Cette fois, le panel est trois fois plus important, incluant également les enfants qui constituent une population plus vulnérable quand ils sont exposés à des polluants environnementaux.

De cette façon, l’enquête actuelle LëtzHBM permet d’améliorer la biosurveillance humaine aussi bien au niveau luxembourgeois qu’européen. Pour cause, LëtzHBM «fait partie d’un projet européen plus vaste appelé le PARC, pour « Partenariat pour l’évaluation des risques liés aux substances chimiques« , auquel trois agences européennes participent : celle de l’environnement, des produits chimiques et de la sécurité alimentaire».

Sur les 600 participants requis d’ici 2027, LëtzHBM a déjà récolté des échantillons auprès de 84 personnes, adultes et enfants. (Photo : lns)

À l’instar de l’étude du LNS, d’autres sont également soutenues par la Commission européenne dans 24 pays membres du PARC. «Les données de tous les pays européens qui participent seront rassemblées et utilisées afin de réussir à développer des valeurs de référence», résume le Dr Maria Torres Toda.

L’enjeu est grand puisque, à ce jour, il n’existe pas, à l’échelle européenne, de valeurs de référence en termes d’exposition pour la population. Une harmonisation permettra donc de contribuer à «développer des politiques appropriées dans le but de protéger la santé publique».

Des résultats à vocation collective

Cette absence de valeurs de référence explique l’absence de communication pour les résultats individuels des prélèvements biologiques (cheveux, urine, sang) de LëtzHBM. «Les participants n’auront pas leurs résultats mais un résultat global, car il n’existe pas de valeurs référence pour la majorité des produits chimiques qui ont été priorisés. Ainsi, pour la majorité de ces produits chimiques, aucun médecin ne peut dire si ce niveau est préoccupant ou non.»

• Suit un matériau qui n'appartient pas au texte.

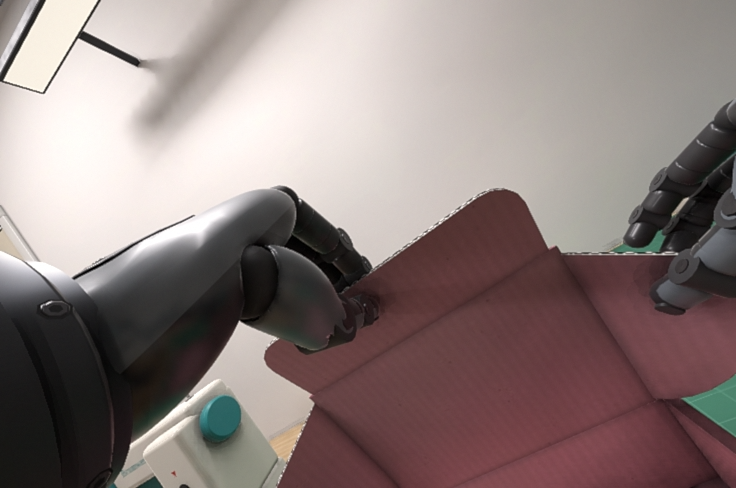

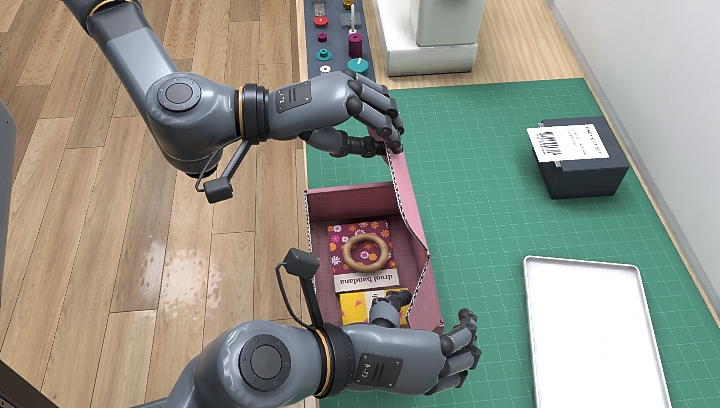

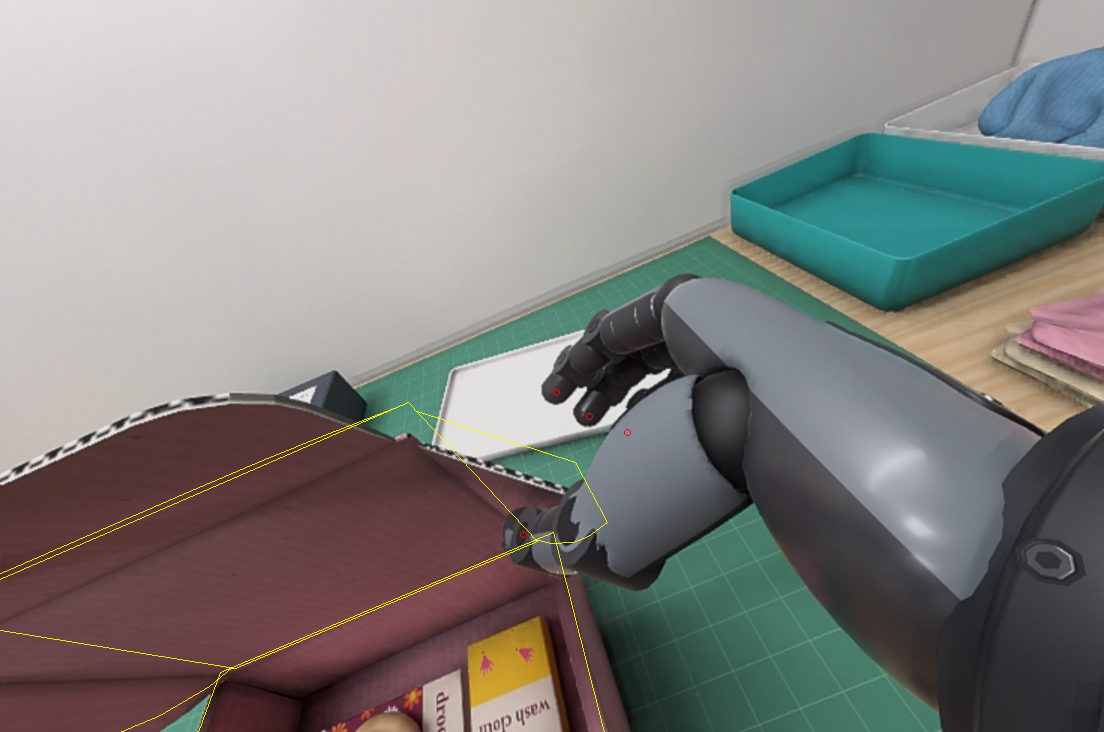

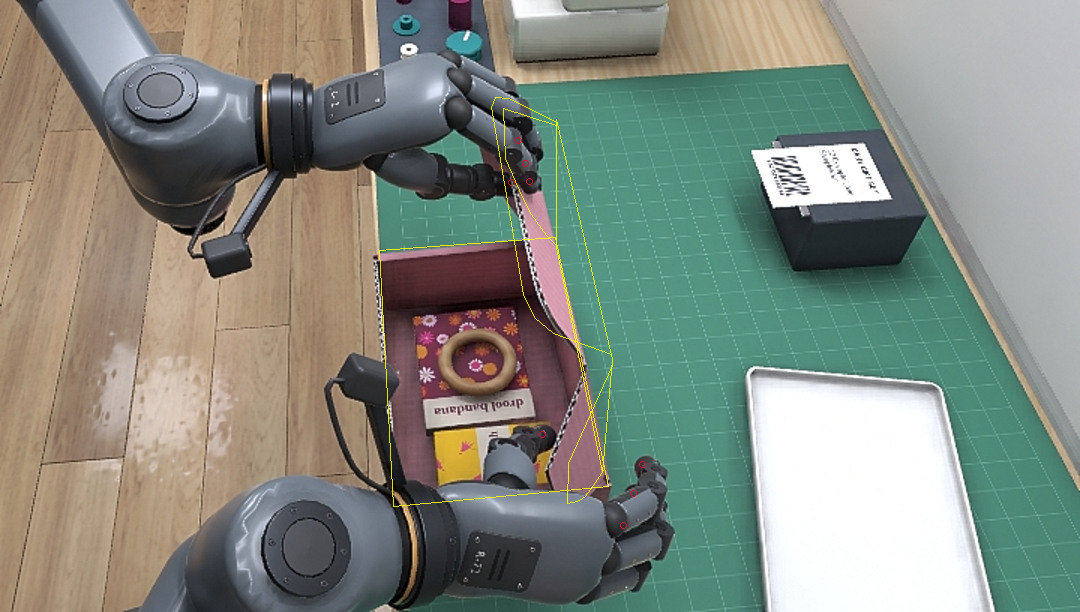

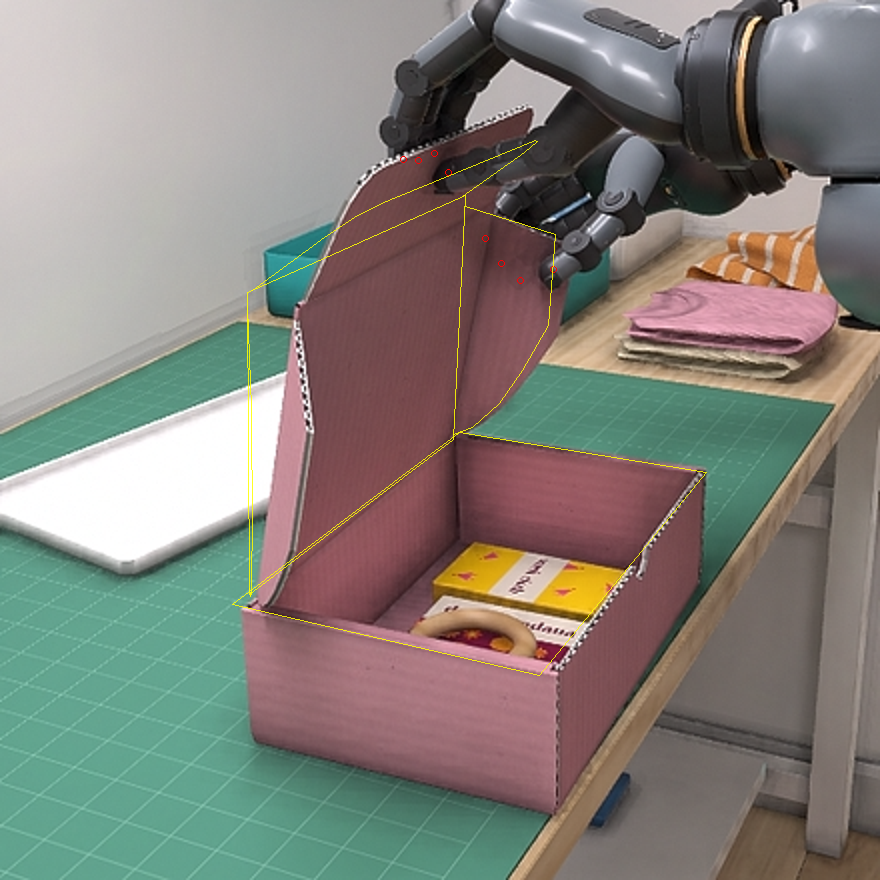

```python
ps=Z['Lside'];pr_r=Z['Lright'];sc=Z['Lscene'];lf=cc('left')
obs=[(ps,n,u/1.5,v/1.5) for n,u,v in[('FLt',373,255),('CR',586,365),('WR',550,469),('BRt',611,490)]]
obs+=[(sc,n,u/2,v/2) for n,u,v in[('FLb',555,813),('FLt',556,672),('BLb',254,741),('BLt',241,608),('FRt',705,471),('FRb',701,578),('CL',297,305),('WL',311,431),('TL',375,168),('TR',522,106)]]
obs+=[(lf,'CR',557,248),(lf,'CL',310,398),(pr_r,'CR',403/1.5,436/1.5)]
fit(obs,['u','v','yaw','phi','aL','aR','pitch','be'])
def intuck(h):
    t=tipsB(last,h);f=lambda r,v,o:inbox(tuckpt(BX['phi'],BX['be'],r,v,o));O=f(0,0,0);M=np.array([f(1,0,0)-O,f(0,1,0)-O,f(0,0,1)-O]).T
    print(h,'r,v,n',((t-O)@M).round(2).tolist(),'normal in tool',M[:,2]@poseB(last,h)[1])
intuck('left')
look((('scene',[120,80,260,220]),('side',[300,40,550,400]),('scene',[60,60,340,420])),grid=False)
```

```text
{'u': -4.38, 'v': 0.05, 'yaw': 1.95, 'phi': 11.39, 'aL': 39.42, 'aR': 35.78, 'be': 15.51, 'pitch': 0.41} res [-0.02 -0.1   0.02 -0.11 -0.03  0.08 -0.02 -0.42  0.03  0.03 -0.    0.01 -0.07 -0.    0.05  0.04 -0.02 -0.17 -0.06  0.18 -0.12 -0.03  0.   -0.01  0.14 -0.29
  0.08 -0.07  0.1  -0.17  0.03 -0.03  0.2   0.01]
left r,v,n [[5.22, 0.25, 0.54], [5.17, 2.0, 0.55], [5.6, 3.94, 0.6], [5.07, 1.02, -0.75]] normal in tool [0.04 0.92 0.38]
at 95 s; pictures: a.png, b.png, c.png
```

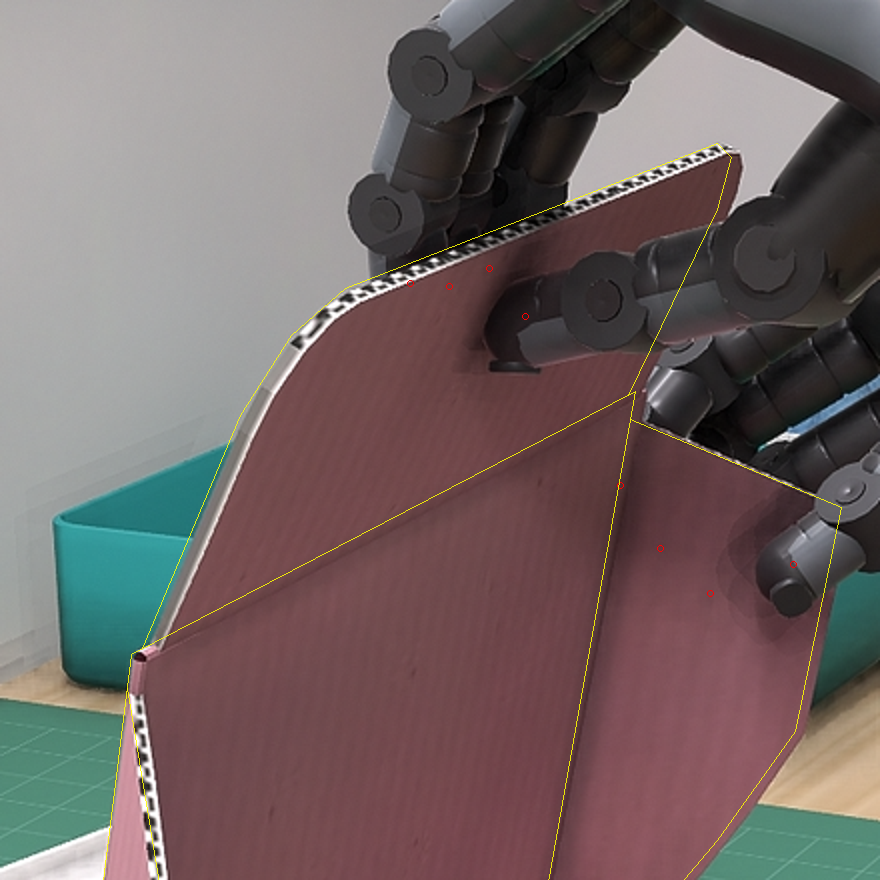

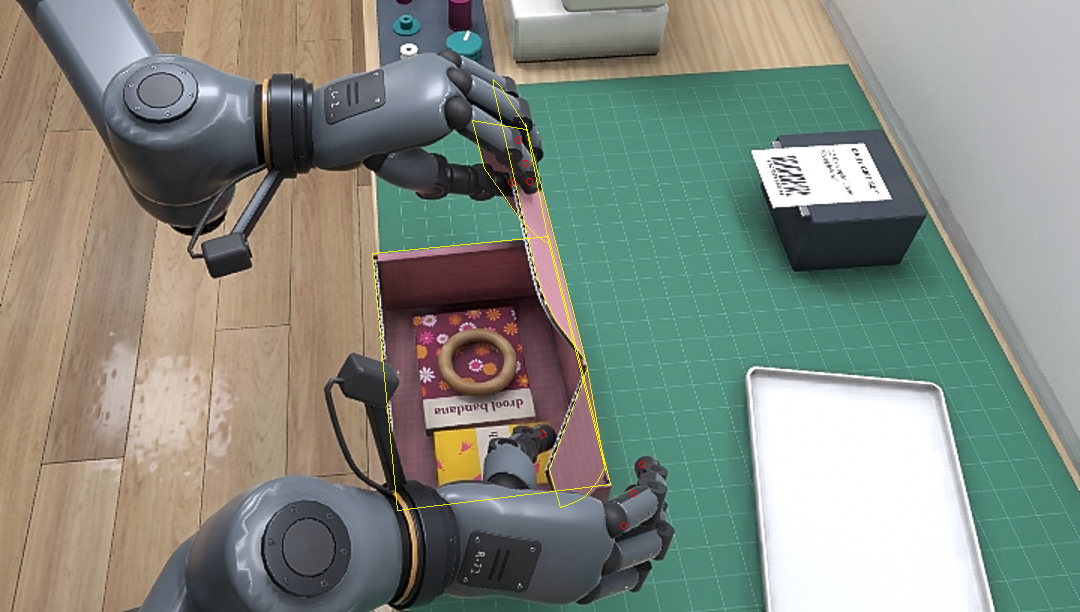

Le développement de ces valeurs de référence au niveau de l’Europe prendra plusieurs années, la fin du PARC étant fixé au printemps 2029.

Par contre, pour certaines substances, il est déjà possible d’analyser les valeurs d’exposition. Les personnes dont les résultats sont problématiques seront alors contactées par les médecins du LNS et référées vers le service hospitalier national de la médecine de l’environnement au CHEM. Elles pourront bénéficier d’une prise en charge individuelle ainsi que pour leur enfant, et, si nécessaire, les autres membres du même foyer.

* Le formulaire est disponible sur : lns.lu/enquete-generale-de-biosurveillance-au-Luxembourg

De la biosurveillance sur les salades

Par le passé, le ministère de l’Environnement a déjà réalisé de la biosurveillance à partir de légumes cultivés par des habitants de quartiers proches des sites sidérurgiques à Differdange, Esch-sur-Alzette et Schifflange. Grâce à la couche grasse présente à la surface de ses feuilles, le légume à feuilles (salades, choux, céleris) peut capter et fixer les polluants de nature organique présents dans l’air environnant.

Les aiguilles des épicéas possèdent également un film protecteur gras qui fait d’elles un autre bioindicateur efficace. Tout comme la mousse qui, n’ayant pas de racines, est très sensible à l’atmosphère et accumule les polluants tels que les métaux lourds.